L'autorité de régulation financière indonésienne a déclaré mercredi que l'annonce de MSCI servirait de catalyseur pour renforcer et accélérer les programmes de réforme des marchés de capitaux lancés depuis janvier.
Pour les fonds passifs et les ETF axés sur les marchés émergents, l’impact devrait être limité, a déclaré Kunhee Park, stratège en investissements pour les actions ETF chez State Street Investment Management, soulignant que la pondération de l’Indonésie dans l’indice MSCI des marchés émergents .MSCIEF avait déjà diminué de plus de moitié cette année, pour passer sous la barre des 0,5%.
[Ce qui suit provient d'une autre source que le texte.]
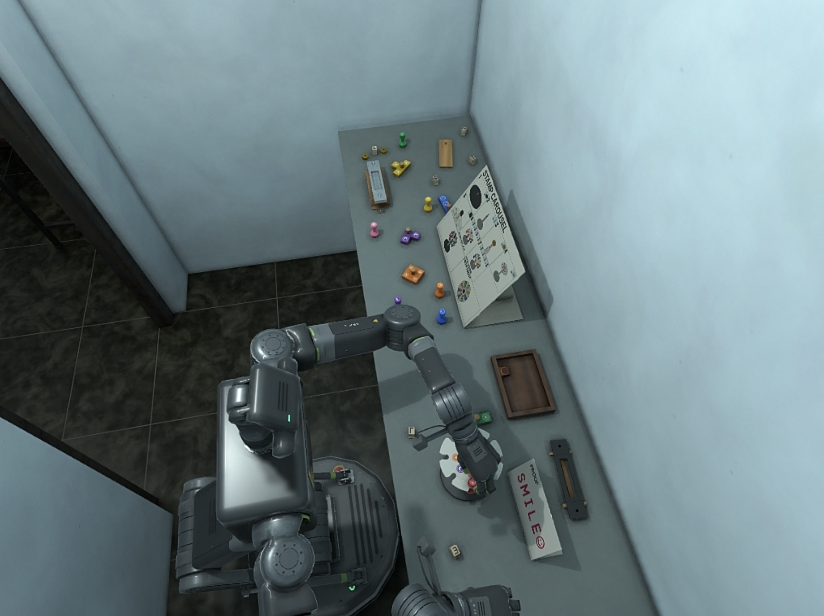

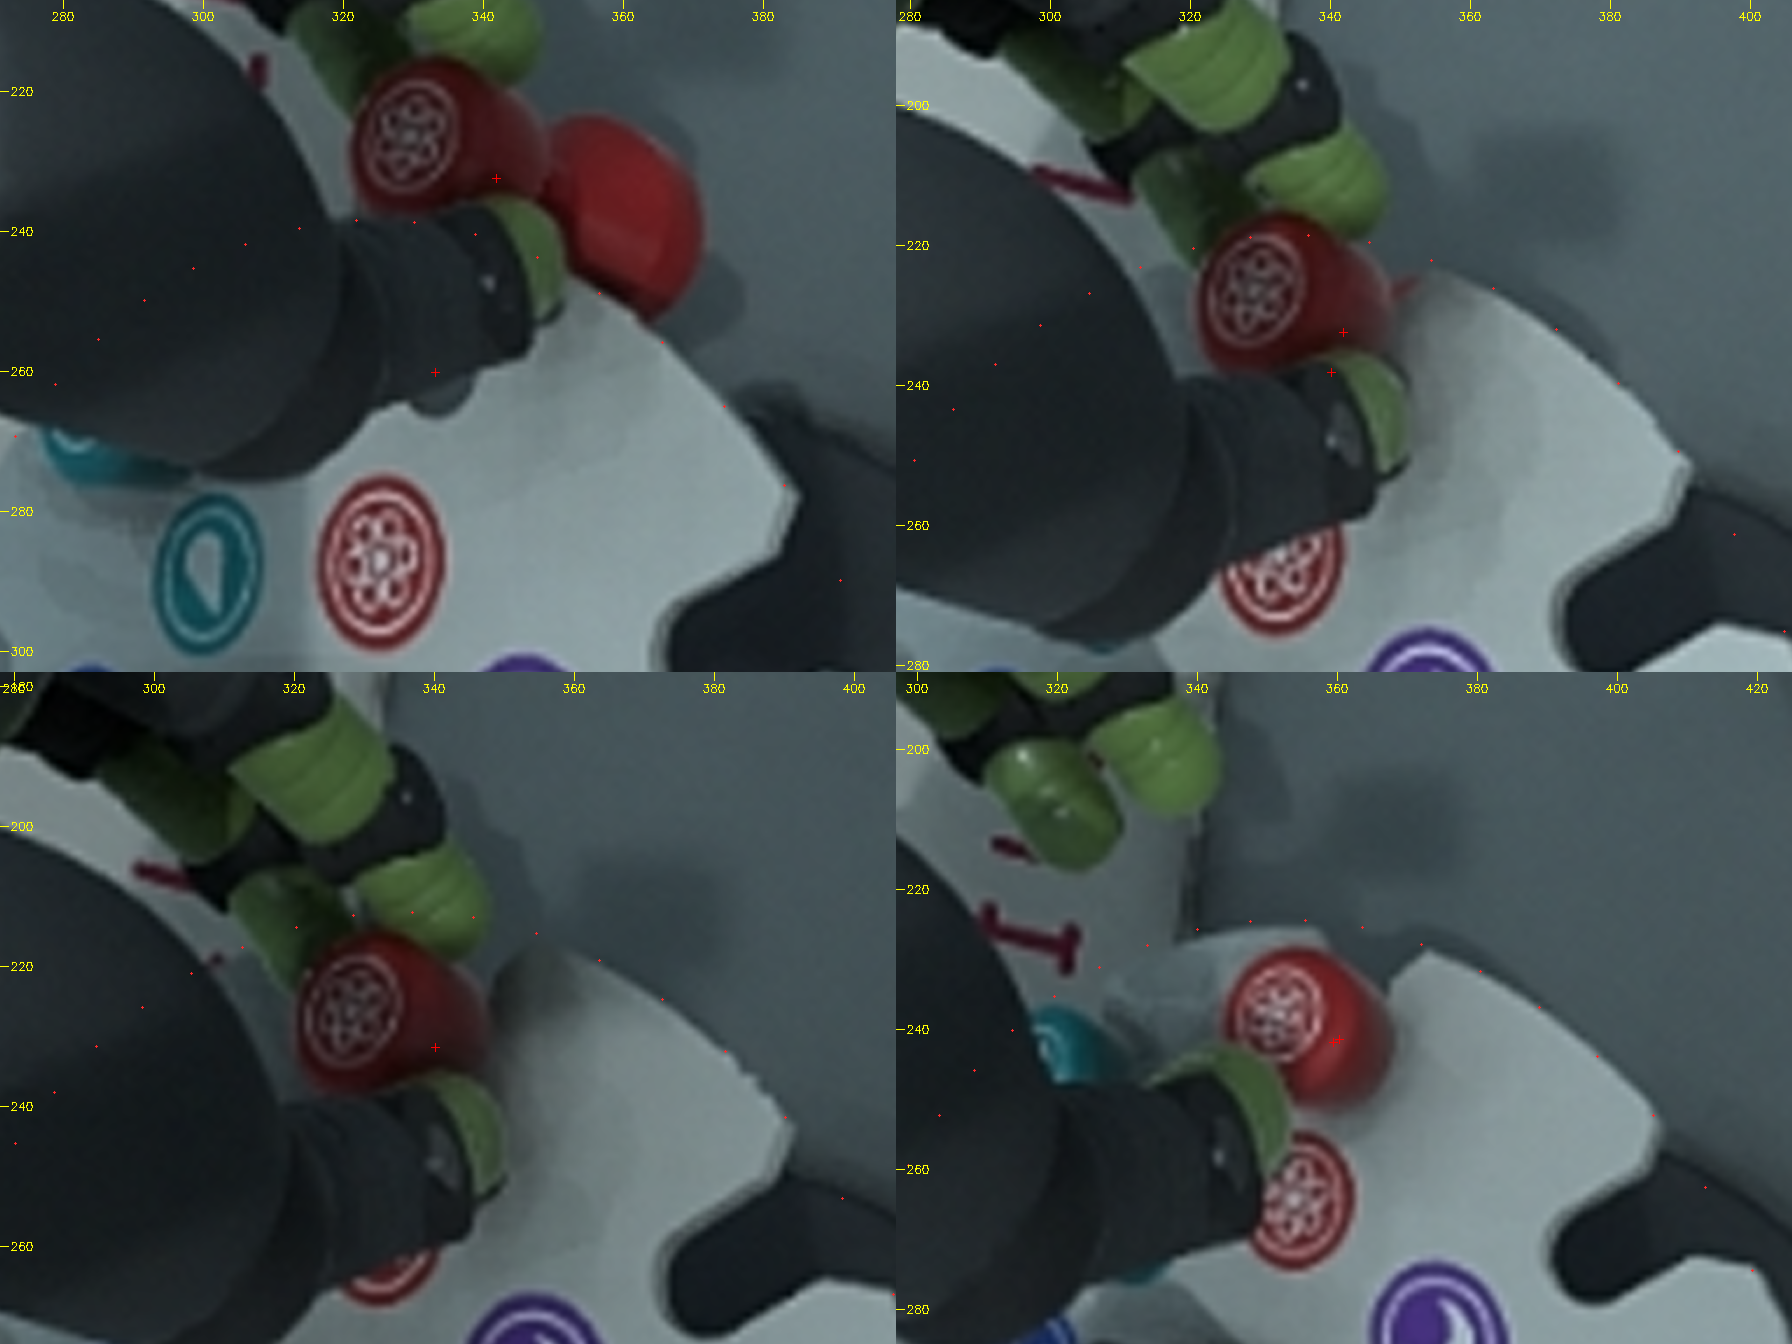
L’inquiétude des investisseurs ne cesse de croître face au programme de dépenses du président Prabowo Subianto, qui a soutenu des initiatives telles que la distribution de repas gratuits à des millions de personnes, mais a également contribué à la chute de la roupie IDR= à des niveaux historiquement bas, rendant le contexte général d’investissement fragile.
Les agences de notation Moody's et Fitch ont abaissé leurs perspectives de notation de la dette indonésienne à “négative” en début d'année, invoquant une baisse de la crédibilité des décideurs politiques.
Une dégradation de la note serait dévastatrice pour l’Indonésie et pourrait entraîner jusqu’à 13 milliards de dollars de sorties de capitaux du marché boursier, selon les estimations de Goldman Sachs, alors que la valeur boursière cumulée des actions indonésiennes a déjà reculé de 370 milliards de dollars depuis janvier.
Mohit Mirpuri, gestionnaire de fonds chez SGMC Capital basé à Singapour, a déclaré que la prolongation de l’intégration dans l’indice MSCI constituait un résultat plus favorable que ce que beaucoup craignaient, mais a souligné que la balle était désormais dans le camp des régulateurs indonésiens.
“Les prochains mois seront placés sous le signe de la mise en œuvre, de la crédibilité et des résultats concrets, plutôt que de nouvelles annonces politiques”, a-t-il déclaré.